The yield-stabilising and yield-enhancing role of livestock is a main contribution to crop agriculture in LIFDCs. It also holds out the promise for future intensification of the mixed fanning system. In the developing countries, more than half of the arable area (52 per cent) is cultivated with the help of draught animal power and more than half of the total fertiliser applied is provided in the form of manure. This proportion can be estimated to exceed 70 per cent in LIFDCs. This indicates that intensification cannot take place without fully acknowledging the resource-enhancing and stabilising role of livestock. It follows that development programmes addressing food security must explicitly take this function into account.
Livestock plays an important role in the economy, both at the rural and national level.

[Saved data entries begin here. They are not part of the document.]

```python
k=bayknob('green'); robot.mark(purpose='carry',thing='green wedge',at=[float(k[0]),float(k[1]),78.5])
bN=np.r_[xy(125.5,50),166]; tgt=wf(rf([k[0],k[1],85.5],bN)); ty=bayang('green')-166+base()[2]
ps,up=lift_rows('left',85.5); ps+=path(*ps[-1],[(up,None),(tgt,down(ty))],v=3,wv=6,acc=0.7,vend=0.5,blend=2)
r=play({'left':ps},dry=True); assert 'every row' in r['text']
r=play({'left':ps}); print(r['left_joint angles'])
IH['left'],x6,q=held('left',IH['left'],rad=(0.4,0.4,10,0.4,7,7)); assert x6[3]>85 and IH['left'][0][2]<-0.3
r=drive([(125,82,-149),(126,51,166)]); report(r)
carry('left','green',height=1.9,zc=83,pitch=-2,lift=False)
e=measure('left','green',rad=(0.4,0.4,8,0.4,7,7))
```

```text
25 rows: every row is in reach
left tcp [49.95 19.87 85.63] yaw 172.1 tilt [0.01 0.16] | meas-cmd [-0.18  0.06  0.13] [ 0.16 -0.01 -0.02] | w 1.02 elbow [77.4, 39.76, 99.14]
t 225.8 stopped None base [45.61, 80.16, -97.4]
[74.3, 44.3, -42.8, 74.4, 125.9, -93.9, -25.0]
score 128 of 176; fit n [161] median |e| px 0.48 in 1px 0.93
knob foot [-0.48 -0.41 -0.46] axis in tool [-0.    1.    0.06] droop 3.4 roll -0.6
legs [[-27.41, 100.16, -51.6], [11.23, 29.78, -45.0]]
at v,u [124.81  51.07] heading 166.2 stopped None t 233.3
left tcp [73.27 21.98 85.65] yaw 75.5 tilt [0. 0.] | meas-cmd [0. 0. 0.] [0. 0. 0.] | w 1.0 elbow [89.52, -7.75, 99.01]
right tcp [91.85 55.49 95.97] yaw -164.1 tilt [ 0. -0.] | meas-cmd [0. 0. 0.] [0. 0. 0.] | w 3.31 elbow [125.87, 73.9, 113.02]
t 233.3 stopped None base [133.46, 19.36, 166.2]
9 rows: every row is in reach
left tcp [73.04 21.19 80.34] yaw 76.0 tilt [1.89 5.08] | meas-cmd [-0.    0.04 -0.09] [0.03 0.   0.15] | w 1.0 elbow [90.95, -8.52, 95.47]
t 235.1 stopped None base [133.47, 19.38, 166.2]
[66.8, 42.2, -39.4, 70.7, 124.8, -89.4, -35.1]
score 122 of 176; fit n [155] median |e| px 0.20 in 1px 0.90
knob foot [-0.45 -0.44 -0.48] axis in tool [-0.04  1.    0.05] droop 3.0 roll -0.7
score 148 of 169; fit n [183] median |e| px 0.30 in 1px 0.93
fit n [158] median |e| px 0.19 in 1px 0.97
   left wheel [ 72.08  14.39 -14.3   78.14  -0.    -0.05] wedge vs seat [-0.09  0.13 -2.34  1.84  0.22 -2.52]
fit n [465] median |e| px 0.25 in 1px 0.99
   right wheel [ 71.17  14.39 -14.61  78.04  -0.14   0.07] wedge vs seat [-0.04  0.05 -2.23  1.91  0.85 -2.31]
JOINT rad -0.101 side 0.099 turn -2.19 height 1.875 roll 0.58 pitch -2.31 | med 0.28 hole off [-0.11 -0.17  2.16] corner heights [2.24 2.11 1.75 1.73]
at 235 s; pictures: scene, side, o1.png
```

A very important factor is that of added security to food supply and production, For the farmer, livestock provides liquid assets, a hedge against inflation and a means of reducing the risks associated with crops when used in mixed fanning systems.
Sales of livestock products provide purchasing power, and thus, access to food. In fact, the value added through livestock production and processing is often the only outlet of smallholders in rural communities to the monitised economy. It forms an entry point for development -- an entry point that has been neglected because the image of livestock has been clouded with negative environmental and social effects. These negative effects, however, are hardly relevant to farmers and livestock holders in LIFDCs and the development community continues to miss opportunities that arise from the strong market drive associated with the surge in demand for animal products. The link between this explosion in demand and agricultural development is income.
National food security programmes cannot afford to leave out the demand-driven sector, even though, prima facie, there may be competition between food and feed uses of some commodities.
If national food security is to be achieved, we cannot afford the common nostalgic desire to maintain or revive mixed farming systems with closed nutrient and energy cycles. Mixed farming can be substantially improved by creating outlets to the overall economy.
More than that of food production, livestock's most important role in food security is to be seen in income generation, starting from the producer down the chain to marketing and processing.
There are two distinctly different roles that the livestock sector has to perform if the double objectives of minimal food requirements and protection of natural resources are to be met. The resource-driven sector needs to perform its resource management role effectively within a fair institutional and policy framework. The demand-driven sector needs to be pushed to optimal efficiencies and back to areas where livestock is not a nuisance but a benefit.
In order to tap the potential fully that livestock offers for achieving the dual objectives of food security and protection of natural resources, international organisations and all stakeholders do need to make concerted efforts for changing the approach of discrimination against livestock. We have seen that livestock production bears a number of social and environmental risks. But we are confident if a right set of policies and technologies is adopted to deal with these hazards, livestock will give a great benefit to society.